Jakarta – Pegawai negeri sipil (PNS) dan non-PNS di lingkungan Kementerian Desa, Pembangunan Daerah Tertinggal, dan Transmigrasi, secara sukarela telah ikut memberi bantuan untuk warga Kabupatan Garut, Jawa Barat, yang sedang terkena musibah bencana banjir bandang.  

 

Hal itu dinyatakan Ferry Syahminan, Kasubdit Penanganan Daerah Rawan Bencana Wilayah V di Jakarta, Senin (26/9). Ferry diminta komentar oleh media terkait peran serta Kemendesa dalam menangani bencana banjir Garut. Bencana itu sudah memakan korban 27 jiwa, dan 22 orang yang masih dinyatakan hilang.

 

Ferry menambahkan, sudah ada imbauan dari Sekjen Kemendesa untuk memberi bantuan tersebut, meski sifatnya adalah sukarela. “Di lingkungan PDTu, sudah kita edarkan kotak sumbangan,” lanjutnya.

 

Menurut Ferry, karena cakupan tugas pokok dan fungsi yang diembannya, Direktorat Penanganan Daerah Rawan Bencana (PDRB) Kemendesa, lebih berfokus pada penanganan pra-bencana dan pasca-bencana.

 

Sedangkan penanganan pada tanggap darurat, saat terjadi bencana, lebih menjadi tugas kementerian dan lembaga-lembaga lain.
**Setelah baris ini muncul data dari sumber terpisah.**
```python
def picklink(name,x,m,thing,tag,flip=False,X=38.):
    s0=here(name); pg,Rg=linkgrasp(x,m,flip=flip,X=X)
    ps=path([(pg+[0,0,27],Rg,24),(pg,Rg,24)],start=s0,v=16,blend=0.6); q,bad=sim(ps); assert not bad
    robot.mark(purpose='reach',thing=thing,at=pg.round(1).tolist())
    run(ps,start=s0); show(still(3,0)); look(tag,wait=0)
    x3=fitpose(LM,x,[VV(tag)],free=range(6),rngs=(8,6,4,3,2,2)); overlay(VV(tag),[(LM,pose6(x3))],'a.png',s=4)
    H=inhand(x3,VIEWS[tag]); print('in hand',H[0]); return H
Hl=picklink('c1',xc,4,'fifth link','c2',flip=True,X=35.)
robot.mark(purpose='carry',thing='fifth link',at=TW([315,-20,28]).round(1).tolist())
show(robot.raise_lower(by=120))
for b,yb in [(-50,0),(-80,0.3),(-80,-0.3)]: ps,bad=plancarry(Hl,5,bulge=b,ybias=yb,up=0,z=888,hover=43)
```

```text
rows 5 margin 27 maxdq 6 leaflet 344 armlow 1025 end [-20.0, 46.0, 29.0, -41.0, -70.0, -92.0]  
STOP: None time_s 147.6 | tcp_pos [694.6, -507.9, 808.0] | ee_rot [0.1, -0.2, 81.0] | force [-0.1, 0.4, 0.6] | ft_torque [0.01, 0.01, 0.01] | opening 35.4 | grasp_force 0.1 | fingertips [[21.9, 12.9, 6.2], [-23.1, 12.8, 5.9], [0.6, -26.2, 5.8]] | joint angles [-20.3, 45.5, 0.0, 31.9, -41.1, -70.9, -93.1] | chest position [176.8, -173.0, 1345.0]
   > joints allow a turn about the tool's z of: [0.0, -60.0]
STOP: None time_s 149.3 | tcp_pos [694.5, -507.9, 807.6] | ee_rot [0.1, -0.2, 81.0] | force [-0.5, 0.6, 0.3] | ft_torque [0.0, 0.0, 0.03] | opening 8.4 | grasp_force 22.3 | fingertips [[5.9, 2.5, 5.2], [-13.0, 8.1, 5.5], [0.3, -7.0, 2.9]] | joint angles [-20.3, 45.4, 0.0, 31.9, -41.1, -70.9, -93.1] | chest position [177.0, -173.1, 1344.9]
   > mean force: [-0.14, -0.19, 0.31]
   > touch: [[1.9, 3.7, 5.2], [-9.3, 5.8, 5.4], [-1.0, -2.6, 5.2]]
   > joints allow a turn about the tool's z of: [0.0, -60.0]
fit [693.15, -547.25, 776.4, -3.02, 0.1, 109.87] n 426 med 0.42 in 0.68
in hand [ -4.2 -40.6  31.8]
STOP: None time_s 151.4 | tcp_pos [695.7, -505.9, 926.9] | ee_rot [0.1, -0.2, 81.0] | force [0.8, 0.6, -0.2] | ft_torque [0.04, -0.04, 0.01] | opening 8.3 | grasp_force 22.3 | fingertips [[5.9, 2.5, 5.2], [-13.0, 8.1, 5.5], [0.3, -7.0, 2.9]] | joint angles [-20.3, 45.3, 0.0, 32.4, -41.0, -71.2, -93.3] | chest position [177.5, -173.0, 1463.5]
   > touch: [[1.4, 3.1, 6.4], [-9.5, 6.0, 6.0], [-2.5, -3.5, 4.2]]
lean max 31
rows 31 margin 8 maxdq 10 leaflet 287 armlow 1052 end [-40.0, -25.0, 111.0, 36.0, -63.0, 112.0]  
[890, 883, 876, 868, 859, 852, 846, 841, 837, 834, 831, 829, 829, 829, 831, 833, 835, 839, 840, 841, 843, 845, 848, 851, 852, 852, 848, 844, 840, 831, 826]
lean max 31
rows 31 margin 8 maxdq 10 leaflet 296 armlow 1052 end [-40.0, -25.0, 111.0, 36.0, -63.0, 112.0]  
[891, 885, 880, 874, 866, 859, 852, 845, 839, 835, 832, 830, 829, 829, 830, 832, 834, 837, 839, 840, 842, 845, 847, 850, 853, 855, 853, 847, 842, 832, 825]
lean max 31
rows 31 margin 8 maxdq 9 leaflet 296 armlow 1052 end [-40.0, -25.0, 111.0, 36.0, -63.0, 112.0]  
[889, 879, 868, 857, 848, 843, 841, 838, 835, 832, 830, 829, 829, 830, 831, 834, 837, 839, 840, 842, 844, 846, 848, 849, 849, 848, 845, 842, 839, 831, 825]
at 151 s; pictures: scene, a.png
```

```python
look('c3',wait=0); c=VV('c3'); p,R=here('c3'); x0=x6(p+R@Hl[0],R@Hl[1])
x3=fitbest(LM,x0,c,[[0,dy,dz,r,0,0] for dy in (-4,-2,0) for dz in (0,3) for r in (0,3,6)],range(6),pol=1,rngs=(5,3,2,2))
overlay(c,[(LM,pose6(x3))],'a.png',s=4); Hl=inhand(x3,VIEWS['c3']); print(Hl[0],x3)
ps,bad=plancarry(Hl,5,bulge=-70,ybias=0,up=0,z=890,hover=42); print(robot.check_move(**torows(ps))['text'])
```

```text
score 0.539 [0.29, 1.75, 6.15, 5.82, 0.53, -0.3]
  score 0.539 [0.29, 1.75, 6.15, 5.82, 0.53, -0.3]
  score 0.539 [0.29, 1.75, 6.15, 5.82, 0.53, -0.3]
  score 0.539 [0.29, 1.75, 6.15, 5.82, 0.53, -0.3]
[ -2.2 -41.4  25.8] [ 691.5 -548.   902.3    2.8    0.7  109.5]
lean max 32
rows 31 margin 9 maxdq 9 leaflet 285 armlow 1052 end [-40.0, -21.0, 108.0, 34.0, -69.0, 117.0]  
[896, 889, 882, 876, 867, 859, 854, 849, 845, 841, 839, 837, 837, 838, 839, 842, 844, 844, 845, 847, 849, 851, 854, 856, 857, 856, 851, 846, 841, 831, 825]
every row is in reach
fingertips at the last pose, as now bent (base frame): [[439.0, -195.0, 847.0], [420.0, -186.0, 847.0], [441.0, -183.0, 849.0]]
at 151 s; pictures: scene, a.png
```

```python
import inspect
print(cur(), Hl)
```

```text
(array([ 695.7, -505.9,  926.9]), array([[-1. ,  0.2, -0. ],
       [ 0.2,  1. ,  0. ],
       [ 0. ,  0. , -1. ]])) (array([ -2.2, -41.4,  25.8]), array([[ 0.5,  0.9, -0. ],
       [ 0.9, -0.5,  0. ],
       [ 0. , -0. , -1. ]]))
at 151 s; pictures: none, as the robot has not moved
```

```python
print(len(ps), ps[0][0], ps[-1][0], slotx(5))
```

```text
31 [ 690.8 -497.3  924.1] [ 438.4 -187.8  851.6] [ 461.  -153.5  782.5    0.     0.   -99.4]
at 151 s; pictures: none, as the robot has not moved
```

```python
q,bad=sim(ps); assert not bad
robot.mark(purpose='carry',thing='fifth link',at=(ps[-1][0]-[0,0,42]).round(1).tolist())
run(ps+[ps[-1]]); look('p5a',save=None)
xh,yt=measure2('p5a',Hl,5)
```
Seperti: Kementerian Sosial, Pekerjaan Umum, BNPB, dan sebagainya.

 

Pada 8-10 Agustus lalu, Direktorat PDRB telah mengadakan Workshop Identifikasi Potensi Bencana Daerah Rawan Bencana, di Jakarta. Hasil identifikasi potensi bencana daerah rawan bencana di daerah tertinggal akan diformulasikan, untuk memperoleh gambaran potensi bencana berbasis wilayah. Hal ini penting dalam upaya mitigasi atau pengurangan risiko bencana. (PDTu).